Jeffrey Epstein's accusers told their stories in court today. Despite the wealthy financier's death in prison earlier this month, a federal judge on the case made an unusual move to allow Epstein's alleged victims to speak anyway. More than a dozen women came forward to describe what they called his extensive sex trafficking ring, an operation that targeted young girls in particular. At a news conference afterward, one accuser called it a day of power and strength. NPR's Colin Dwyer is here to tell us more.

Hey there, Colin.

COLIN DWYER, BYLINE: Hi, Audie.

CORNISH: Can you describe the scene at the courthouse?

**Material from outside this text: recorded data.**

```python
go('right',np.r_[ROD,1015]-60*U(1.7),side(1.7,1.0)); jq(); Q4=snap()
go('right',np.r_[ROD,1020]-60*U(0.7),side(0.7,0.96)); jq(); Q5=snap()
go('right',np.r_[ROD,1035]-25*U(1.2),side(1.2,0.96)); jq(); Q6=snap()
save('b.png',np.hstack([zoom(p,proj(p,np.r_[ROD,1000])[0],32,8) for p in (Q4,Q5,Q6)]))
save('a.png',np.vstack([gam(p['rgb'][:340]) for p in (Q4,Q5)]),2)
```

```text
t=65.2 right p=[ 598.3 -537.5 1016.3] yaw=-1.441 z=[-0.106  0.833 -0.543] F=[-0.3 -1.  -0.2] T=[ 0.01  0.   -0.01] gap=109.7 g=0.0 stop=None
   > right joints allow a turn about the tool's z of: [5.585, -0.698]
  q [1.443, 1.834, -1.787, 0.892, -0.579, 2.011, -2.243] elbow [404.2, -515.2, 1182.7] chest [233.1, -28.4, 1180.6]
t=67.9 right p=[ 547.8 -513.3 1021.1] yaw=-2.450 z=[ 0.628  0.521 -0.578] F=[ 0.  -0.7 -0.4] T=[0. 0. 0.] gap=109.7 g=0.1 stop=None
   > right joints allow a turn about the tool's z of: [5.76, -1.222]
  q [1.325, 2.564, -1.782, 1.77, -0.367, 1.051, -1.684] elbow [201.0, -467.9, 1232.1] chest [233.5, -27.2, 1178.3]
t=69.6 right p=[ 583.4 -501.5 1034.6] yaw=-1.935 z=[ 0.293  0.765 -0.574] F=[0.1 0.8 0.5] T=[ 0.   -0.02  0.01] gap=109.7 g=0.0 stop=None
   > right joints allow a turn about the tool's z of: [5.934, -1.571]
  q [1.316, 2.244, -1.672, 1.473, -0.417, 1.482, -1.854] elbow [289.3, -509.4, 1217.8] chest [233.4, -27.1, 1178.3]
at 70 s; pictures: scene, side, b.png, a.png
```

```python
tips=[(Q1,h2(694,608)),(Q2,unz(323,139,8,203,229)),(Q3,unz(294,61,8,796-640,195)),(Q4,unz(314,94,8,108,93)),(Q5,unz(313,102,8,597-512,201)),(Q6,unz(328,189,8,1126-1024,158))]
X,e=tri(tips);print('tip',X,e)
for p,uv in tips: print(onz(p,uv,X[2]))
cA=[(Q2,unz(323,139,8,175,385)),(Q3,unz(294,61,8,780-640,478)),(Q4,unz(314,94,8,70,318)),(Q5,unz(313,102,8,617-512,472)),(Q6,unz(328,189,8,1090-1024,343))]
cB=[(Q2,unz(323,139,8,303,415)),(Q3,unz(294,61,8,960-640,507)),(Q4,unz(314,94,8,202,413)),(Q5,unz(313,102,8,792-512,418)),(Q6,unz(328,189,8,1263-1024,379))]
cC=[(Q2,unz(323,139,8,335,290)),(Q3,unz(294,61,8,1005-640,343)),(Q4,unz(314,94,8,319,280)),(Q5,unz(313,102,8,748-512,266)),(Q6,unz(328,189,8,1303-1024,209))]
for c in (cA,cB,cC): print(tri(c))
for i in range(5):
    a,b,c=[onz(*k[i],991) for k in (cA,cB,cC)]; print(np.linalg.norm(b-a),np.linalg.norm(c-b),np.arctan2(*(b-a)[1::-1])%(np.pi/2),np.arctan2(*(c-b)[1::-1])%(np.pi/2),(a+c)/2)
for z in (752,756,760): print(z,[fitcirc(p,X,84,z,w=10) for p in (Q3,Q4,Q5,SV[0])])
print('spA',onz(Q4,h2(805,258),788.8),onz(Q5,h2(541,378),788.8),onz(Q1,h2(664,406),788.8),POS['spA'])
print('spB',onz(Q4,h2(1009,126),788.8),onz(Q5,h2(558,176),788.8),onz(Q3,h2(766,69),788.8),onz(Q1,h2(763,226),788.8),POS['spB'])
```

DWYER: Well, it was a bit of a chaotic scene outside. Members of the media couldn't bring recording equipment into the courtroom, but that didn't stop them from turning out en masse to cover the story. Inside the courtroom, it was teeming with accusers. Now, not all of them spoke. But all told, they filled more than three rows of seating in the courtroom.

Judge Berman set the tone from the very beginning. He said that the hearing was intended to promote transparency and that victims should be included before and not after the fact. Now, as you mentioned, that decision was pretty unusual.

Gloria Allred, who was an attorney for some of the victims, said that she'd seen nothing like it in all of her years in legal practice. She also said that, often, judges are distracted during victims' statements, but...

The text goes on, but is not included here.